If you are new to these essays, welcome! My name is Paul. I am a writer and investor. I wrote the book Raising a Thief about being a parent. You may have seen my writing in The Wall Street Journal. For many years I was at Bridgewater Associates, an investment firm. If you read my stuff, you will better understand money and a number of other topics as well. Feedback: paul@paulpodolsky.com. I read every note and learn from them all.
As a species, we favor intoxicants. Part of the process of maturation and self-actualization is learning how to perceive the world just as it is, without intoxicants. Doing so is tricky because reality isn’t precisely knowable so determining what part is distortion requires consistent effort. Yet, the cost of not putting in the effort is higher still—whether that is making sense of money, the government or yourself.
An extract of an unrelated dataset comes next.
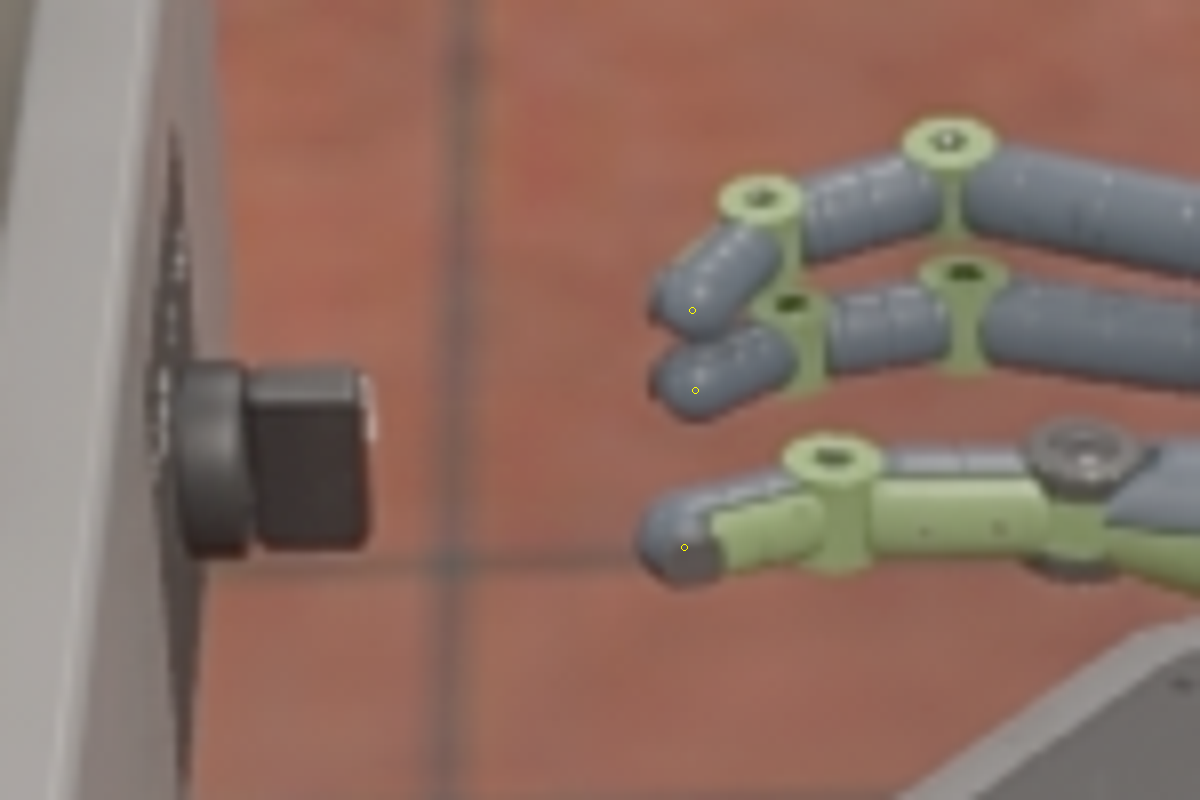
There are obvious intoxicants, like crack. By the numbers, the most popular and lethal drug is alcohol. Yes, wine with a meal and friends can create a special magic. Alcohol can also be addictive, is a carcinogen, interrupts sleep, adds weight and boosts cortisol. A reader recommended Annie Grace and I found the accompanying video interesting. Less obvious intoxicants are too numerous to name and include things like money and consumption or emotions like ego, anger and despair.
How to live without distorting intoxicants? Much pop psychological advice—a recent example is Jay Shetty’s book Live Like a Monk—argue attachments are the problem. If you read Raising a Thief, you know that’s melarky. You can’t form meaningful relationships with your partner and children unless you deeply attach. If anything, the lack of attachments is another form of reality distortion.
A more accurate answer may be this—maturation equals learning how to see things as accurately as possibly and at the same time tolerating the discomfort and even pain this creates. It’s certainly a daily struggle for me. A few case studies below illustrate the point more broadly.
An interesting question in each is what the cost is of getting sober. Severe alcohol withdrawal is fatal. So perhaps there is a rate at which removing an intoxicant, like jingoism, that does the least worst amount of damage. The more widespread the narcotic, likely the harder it is to answer that question definitively.
Ukraine
Last week, ordinary Russians swung from intoxication to reality regarding Ukraine. Ukraine was on TV, distant and possibly unpleasant until Putin announced conscription. Then the war was on the other end of the telephone or in the mailbox, insisting they show up at recruitment centers. Those Russians who could fled.
The intoxicant is both Putinism and, more broadly, Russia’s distorted sense of global relevance. Russia is 148 million people spread across an impossibly large expanse of 11 time zones. It is the last country that needs more territory. Those intoxicated aren’t just Putin, it is a broad swath of the population including, yes, my mother-in-law, who I photographed this week on Skype as she asserted the US started all this and quoted Tucker Carlson (who Russian State TV amplifies) back to me.
The intoxicant ebbs as Russians being sent to the front see exactly what is happening to their fellow soldiers. On Telegram, a Ukrainian soldier skirted a freshly exploded Russian tank. “I see feet, hands, you see a body?” one asked. It is terribly grisly. Another video showed a recruitment officer telling fresh Russian conscripts to load up on tampons as the military doesn’t have bandages at the front to staunch bleeding.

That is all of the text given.